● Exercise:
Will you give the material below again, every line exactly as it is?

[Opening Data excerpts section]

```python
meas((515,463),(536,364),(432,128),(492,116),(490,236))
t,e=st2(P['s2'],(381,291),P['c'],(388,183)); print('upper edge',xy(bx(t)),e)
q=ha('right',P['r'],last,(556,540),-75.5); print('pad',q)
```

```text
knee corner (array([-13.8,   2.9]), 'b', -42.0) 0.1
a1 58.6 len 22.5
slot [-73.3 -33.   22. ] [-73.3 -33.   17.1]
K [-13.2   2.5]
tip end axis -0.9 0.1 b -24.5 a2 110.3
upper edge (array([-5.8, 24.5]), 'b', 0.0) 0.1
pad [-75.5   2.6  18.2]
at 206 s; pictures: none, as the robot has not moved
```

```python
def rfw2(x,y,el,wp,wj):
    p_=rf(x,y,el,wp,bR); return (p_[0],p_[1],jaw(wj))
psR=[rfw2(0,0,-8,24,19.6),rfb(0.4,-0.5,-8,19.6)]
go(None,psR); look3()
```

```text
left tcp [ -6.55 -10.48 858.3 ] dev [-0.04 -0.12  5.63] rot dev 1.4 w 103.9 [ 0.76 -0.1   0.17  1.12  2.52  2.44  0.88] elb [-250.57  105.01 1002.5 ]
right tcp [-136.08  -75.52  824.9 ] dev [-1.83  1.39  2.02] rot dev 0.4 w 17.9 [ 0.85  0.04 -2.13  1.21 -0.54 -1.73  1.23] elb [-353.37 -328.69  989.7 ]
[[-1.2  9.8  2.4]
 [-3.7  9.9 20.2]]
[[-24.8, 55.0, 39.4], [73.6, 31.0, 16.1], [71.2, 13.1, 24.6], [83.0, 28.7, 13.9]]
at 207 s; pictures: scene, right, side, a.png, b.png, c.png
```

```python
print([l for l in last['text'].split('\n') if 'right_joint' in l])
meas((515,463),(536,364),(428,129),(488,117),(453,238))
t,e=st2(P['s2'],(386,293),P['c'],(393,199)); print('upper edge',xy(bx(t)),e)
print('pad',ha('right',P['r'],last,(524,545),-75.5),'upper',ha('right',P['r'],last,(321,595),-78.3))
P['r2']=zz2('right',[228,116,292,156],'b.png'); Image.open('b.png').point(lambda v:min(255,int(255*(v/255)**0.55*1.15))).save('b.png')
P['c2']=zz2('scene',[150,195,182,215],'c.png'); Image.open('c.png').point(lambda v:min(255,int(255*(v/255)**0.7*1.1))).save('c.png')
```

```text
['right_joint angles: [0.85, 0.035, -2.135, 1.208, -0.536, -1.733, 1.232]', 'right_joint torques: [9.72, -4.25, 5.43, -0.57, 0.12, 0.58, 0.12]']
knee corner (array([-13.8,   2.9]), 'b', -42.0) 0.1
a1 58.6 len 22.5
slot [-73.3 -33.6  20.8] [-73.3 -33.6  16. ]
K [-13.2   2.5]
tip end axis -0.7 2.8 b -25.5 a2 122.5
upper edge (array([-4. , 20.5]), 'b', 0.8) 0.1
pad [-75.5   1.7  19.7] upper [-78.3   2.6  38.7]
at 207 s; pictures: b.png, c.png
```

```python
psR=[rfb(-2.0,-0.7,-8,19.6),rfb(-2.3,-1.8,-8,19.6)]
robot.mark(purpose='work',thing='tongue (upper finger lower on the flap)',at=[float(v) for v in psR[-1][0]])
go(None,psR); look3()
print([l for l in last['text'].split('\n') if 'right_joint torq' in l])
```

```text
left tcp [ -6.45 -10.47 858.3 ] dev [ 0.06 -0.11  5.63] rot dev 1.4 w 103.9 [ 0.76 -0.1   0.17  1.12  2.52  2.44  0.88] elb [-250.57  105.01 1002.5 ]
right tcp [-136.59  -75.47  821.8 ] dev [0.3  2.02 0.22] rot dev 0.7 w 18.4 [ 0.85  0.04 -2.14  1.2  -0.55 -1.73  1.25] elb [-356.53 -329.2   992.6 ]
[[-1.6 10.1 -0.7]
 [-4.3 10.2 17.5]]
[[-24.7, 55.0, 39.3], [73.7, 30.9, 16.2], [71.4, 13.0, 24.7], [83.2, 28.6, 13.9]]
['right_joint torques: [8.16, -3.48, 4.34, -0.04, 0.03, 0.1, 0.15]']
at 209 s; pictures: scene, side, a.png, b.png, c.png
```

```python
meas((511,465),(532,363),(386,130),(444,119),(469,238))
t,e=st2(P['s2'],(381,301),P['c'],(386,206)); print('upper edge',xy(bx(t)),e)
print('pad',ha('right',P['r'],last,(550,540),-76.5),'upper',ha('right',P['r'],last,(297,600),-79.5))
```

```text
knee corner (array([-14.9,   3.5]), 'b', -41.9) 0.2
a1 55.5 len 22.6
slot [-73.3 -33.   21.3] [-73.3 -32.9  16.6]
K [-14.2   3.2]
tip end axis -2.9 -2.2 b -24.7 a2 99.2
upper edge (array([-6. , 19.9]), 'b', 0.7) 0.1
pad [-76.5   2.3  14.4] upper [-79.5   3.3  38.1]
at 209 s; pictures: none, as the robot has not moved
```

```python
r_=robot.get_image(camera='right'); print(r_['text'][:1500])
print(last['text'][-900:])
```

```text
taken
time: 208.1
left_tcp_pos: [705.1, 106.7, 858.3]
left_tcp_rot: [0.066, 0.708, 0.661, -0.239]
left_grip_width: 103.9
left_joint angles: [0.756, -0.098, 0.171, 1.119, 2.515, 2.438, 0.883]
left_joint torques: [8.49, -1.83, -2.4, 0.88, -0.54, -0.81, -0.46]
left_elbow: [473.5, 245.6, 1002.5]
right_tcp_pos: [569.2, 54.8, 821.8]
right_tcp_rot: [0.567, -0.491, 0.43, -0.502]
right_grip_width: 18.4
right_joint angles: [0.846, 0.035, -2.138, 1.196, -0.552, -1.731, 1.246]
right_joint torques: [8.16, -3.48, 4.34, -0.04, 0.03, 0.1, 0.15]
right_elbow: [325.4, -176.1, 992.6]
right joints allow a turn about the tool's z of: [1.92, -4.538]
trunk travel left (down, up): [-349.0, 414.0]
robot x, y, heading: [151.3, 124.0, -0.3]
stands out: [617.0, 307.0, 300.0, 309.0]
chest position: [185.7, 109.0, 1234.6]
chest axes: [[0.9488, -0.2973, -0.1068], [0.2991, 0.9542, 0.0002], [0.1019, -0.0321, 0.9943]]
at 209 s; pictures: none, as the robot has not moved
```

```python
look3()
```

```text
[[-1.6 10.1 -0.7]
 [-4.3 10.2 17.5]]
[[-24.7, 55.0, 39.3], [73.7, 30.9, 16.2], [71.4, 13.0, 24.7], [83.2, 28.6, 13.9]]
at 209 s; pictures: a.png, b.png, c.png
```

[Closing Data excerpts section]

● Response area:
```python
meas((515,463),(536,364),(432,128),(492,116),(490,236))
t,e=st2(P['s2'],(381,291),P['c'],(388,183)); print('upper edge',xy(bx(t)),e)
q=ha('right',P['r'],last,(556,540),-75.5); print('pad',q)
```

```text
knee corner (array([-13.8,   2.9]), 'b', -42.0) 0.1
a1 58.6 len 22.5
slot [-73.3 -33.   22. ] [-73.3 -33.   17.1]
K [-13.2   2.5]
tip end axis -0.9 0.1 b -24.5 a2 110.3
upper edge (array([-5.8, 24.5]), 'b', 0.0) 0.1
pad [-75.5   2.6  18.2]
at 206 s; pictures: none, as the robot has not moved
```

```python
def rfw2(x,y,el,wp,wj):
    p_=rf(x,y,el,wp,bR); return (p_[0],p_[1],jaw(wj))
psR=[rfw2(0,0,-8,24,19.6),rfb(0.4,-0.5,-8,19.6)]
go(None,psR); look3()
```

```text
left tcp [ -6.55 -10.48 858.3 ] dev [-0.04 -0.12  5.63] rot dev 1.4 w 103.9 [ 0.76 -0.1   0.17  1.12  2.52  2.44  0.88] elb [-250.57  105.01 1002.5 ]
right tcp [-136.08  -75.52  824.9 ] dev [-1.83  1.39  2.02] rot dev 0.4 w 17.9 [ 0.85  0.04 -2.13  1.21 -0.54 -1.73  1.23] elb [-353.37 -328.69  989.7 ]
[[-1.2  9.8  2.4]
 [-3.7  9.9 20.2]]
[[-24.8, 55.0, 39.4], [73.6, 31.0, 16.1], [71.2, 13.1, 24.6], [83.0, 28.7, 13.9]]
at 207 s; pictures: scene, right, side, a.png, b.png, c.png
```

```python
print([l for l in last['text'].split('\n') if 'right_joint' in l])
meas((515,463),(536,364),(428,129),(488,117),(453,238))
t,e=st2(P['s2'],(386,293),P['c'],(393,199)); print('upper edge',xy(bx(t)),e)
print('pad',ha('right',P['r'],last,(524,545),-75.5),'upper',ha('right',P['r'],last,(321,595),-78.3))
P['r2']=zz2('right',[228,116,292,156],'b.png'); Image.open('b.png').point(lambda v:min(255,int(255*(v/255)**0.55*1.15))).save('b.png')
P['c2']=zz2('scene',[150,195,182,215],'c.png'); Image.open('c.png').point(lambda v:min(255,int(255*(v/255)**0.7*1.1))).save('c.png')
```

```text
['right_joint angles: [0.85, 0.035, -2.135, 1.208, -0.536, -1.733, 1.232]', 'right_joint torques: [9.72, -4.25, 5.43, -0.57, 0.12, 0.58, 0.12]']
knee corner (array([-13.8,   2.9]), 'b', -42.0) 0.1
a1 58.6 len 22.5
slot [-73.3 -33.6  20.8] [-73.3 -33.6  16. ]
K [-13.2   2.5]
tip end axis -0.7 2.8 b -25.5 a2 122.5
upper edge (array([-4. , 20.5]), 'b', 0.8) 0.1
pad [-75.5   1.7  19.7] upper [-78.3   2.6  38.7]
at 207 s; pictures: b.png, c.png
```

```python
psR=[rfb(-2.0,-0.7,-8,19.6),rfb(-2.3,-1.8,-8,19.6)]
robot.mark(purpose='work',thing='tongue (upper finger lower on the flap)',at=[float(v) for v in psR[-1][0]])
go(None,psR); look3()
print([l for l in last['text'].split('\n') if 'right_joint torq' in l])
```

```text
left tcp [ -6.45 -10.47 858.3 ] dev [ 0.06 -0.11  5.63] rot dev 1.4 w 103.9 [ 0.76 -0.1   0.17  1.12  2.52  2.44  0.88] elb [-250.57  105.01 1002.5 ]
right tcp [-136.59  -75.47  821.8 ] dev [0.3  2.02 0.22] rot dev 0.7 w 18.4 [ 0.85  0.04 -2.14  1.2  -0.55 -1.73  1.25] elb [-356.53 -329.2   992.6 ]
[[-1.6 10.1 -0.7]
 [-4.3 10.2 17.5]]
[[-24.7, 55.0, 39.3], [73.7, 30.9, 16.2], [71.4, 13.0, 24.7], [83.2, 28.6, 13.9]]
['right_joint torques: [8.16, -3.48, 4.34, -0.04, 0.03, 0.1, 0.15]']
at 209 s; pictures: scene, side, a.png, b.png, c.png
```

```python
meas((511,465),(532,363),(386,130),(444,119),(469,238))
t,e=st2(P['s2'],(381,301),P['c'],(386,206)); print('upper edge',xy(bx(t)),e)
print('pad',ha('right',P['r'],last,(550,540),-76.5),'upper',ha('right',P['r'],last,(297,600),-79.5))
```

```text
knee corner (array([-14.9,   3.5]), 'b', -41.9) 0.2
a1 55.5 len 22.6
slot [-73.3 -33.   21.3] [-73.3 -32.9  16.6]
K [-14.2   3.2]
tip end axis -2.9 -2.2 b -24.7 a2 99.2
upper edge (array([-6. , 19.9]), 'b', 0.7) 0.1
pad [-76.5   2.3  14.4] upper [-79.5   3.3  38.1]
at 209 s; pictures: none, as the robot has not moved
```

```python
r_=robot.get_image(camera='right'); print(r_['text'][:1500])
print(last['text'][-900:])
```

```text
taken
time: 208.1
left_tcp_pos: [705.1, 106.7, 858.3]
left_tcp_rot: [0.066, 0.708, 0.661, -0.239]
left_grip_width: 103.9
left_joint angles: [0.756, -0.098, 0.171, 1.119, 2.515, 2.438, 0.883]
left_joint torques: [8.49, -1.83, -2.4, 0.88, -0.54, -0.81, -0.46]
left_elbow: [473.5, 245.6, 1002.5]
right_tcp_pos: [569.2, 54.8, 821.8]
right_tcp_rot: [0.567, -0.491, 0.43, -0.502]
right_grip_width: 18.4
right_joint angles: [0.846, 0.035, -2.138, 1.196, -0.552, -1.731, 1.246]
right_joint torques: [8.16, -3.48, 4.34, -0.04, 0.03, 0.1, 0.15]
right_elbow: [325.4, -176.1, 992.6]
right joints allow a turn about the tool's z of: [1.92, -4.538]
trunk travel left (down, up): [-349.0, 414.0]
robot x, y, heading: [151.3, 124.0, -0.3]
stands out: [617.0, 307.0, 300.0, 309.0]
chest position: [185.7, 109.0, 1234.6]
chest axes: [[0.9488, -0.2973, -0.1068], [0.2991, 0.9542, 0.0002], [0.1019, -0.0321, 0.9943]]
at 209 s; pictures: none, as the robot has not moved
```

```python
look3()
```

```text
[[-1.6 10.1 -0.7]
 [-4.3 10.2 17.5]]
[[-24.7, 55.0, 39.3], [73.7, 30.9, 16.2], [71.4, 13.0, 24.7], [83.2, 28.6, 13.9]]
at 209 s; pictures: a.png, b.png, c.png
```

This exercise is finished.